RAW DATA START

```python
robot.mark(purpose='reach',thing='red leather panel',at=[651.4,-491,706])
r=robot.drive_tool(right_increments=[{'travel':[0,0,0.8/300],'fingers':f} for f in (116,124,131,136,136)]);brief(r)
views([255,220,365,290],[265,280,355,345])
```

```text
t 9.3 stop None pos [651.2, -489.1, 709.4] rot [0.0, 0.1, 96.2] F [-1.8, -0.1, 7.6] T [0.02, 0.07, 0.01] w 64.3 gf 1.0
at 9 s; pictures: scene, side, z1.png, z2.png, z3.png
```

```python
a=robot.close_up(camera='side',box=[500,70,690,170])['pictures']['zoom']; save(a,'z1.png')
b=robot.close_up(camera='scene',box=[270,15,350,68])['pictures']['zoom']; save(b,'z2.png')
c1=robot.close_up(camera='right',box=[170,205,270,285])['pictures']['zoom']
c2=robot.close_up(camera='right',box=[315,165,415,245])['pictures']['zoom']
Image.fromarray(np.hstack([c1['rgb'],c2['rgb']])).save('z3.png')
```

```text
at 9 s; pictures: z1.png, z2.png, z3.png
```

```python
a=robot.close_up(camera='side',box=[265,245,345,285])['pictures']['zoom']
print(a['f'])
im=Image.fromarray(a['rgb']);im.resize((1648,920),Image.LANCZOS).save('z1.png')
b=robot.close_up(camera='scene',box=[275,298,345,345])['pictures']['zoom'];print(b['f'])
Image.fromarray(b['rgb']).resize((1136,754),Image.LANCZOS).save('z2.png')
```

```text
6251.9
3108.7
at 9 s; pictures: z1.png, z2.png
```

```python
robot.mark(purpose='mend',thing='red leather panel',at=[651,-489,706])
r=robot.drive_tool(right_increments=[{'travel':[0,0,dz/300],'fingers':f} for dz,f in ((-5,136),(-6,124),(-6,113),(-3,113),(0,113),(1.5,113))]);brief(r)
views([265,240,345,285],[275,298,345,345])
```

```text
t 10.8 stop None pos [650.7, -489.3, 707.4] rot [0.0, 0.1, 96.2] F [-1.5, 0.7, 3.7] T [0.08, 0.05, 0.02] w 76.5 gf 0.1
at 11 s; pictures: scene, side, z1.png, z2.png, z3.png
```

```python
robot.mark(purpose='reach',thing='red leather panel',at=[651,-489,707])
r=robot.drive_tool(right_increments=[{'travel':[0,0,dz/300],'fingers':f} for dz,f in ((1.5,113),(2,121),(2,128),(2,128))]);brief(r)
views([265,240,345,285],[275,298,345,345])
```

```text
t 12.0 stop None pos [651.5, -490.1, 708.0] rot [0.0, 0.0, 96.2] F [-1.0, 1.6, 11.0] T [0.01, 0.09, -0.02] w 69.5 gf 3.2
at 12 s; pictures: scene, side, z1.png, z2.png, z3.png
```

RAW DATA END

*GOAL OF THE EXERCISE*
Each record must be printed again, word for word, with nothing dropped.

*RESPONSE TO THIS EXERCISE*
```python
robot.mark(purpose='reach',thing='red leather panel',at=[651.4,-491,706])
r=robot.drive_tool(right_increments=[{'travel':[0,0,0.8/300],'fingers':f} for f in (116,124,131,136,136)]);brief(r)
views([255,220,365,290],[265,280,355,345])
```

```text
t 9.3 stop None pos [651.2, -489.1, 709.4] rot [0.0, 0.1, 96.2] F [-1.8, -0.1, 7.6] T [0.02, 0.07, 0.01] w 64.3 gf 1.0
at 9 s; pictures: scene, side, z1.png, z2.png, z3.png
```

```python
a=robot.close_up(camera='side',box=[500,70,690,170])['pictures']['zoom']; save(a,'z1.png')
b=robot.close_up(camera='scene',box=[270,15,350,68])['pictures']['zoom']; save(b,'z2.png')
c1=robot.close_up(camera='right',box=[170,205,270,285])['pictures']['zoom']
c2=robot.close_up(camera='right',box=[315,165,415,245])['pictures']['zoom']
Image.fromarray(np.hstack([c1['rgb'],c2['rgb']])).save('z3.png')
```

```text
at 9 s; pictures: z1.png, z2.png, z3.png
```

```python
a=robot.close_up(camera='side',box=[265,245,345,285])['pictures']['zoom']
print(a['f'])
im=Image.fromarray(a['rgb']);im.resize((1648,920),Image.LANCZOS).save('z1.png')
b=robot.close_up(camera='scene',box=[275,298,345,345])['pictures']['zoom'];print(b['f'])
Image.fromarray(b['rgb']).resize((1136,754),Image.LANCZOS).save('z2.png')
```

```text
6251.9
3108.7
at 9 s; pictures: z1.png, z2.png
```

```python
robot.mark(purpose='mend',thing='red leather panel',at=[651,-489,706])
r=robot.drive_tool(right_increments=[{'travel':[0,0,dz/300],'fingers':f} for dz,f in ((-5,136),(-6,124),(-6,113),(-3,113),(0,113),(1.5,113))]);brief(r)
views([265,240,345,285],[275,298,345,345])
```

```text
t 10.8 stop None pos [650.7, -489.3, 707.4] rot [0.0, 0.1, 96.2] F [-1.5, 0.7, 3.7] T [0.08, 0.05, 0.02] w 76.5 gf 0.1
at 11 s; pictures: scene, side, z1.png, z2.png, z3.png
```

```python
robot.mark(purpose='reach',thing='red leather panel',at=[651,-489,707])
r=robot.drive_tool(right_increments=[{'travel':[0,0,dz/300],'fingers':f} for dz,f in ((1.5,113),(2,121),(2,128),(2,128))]);brief(r)
views([265,240,345,285],[275,298,345,345])
```

```text
t 12.0 stop None pos [651.5, -490.1, 708.0] rot [0.0, 0.0, 96.2] F [-1.0, 1.6, 11.0] T [0.01, 0.09, -0.02] w 69.5 gf 3.2
at 12 s; pictures: scene, side, z1.png, z2.png, z3.png
```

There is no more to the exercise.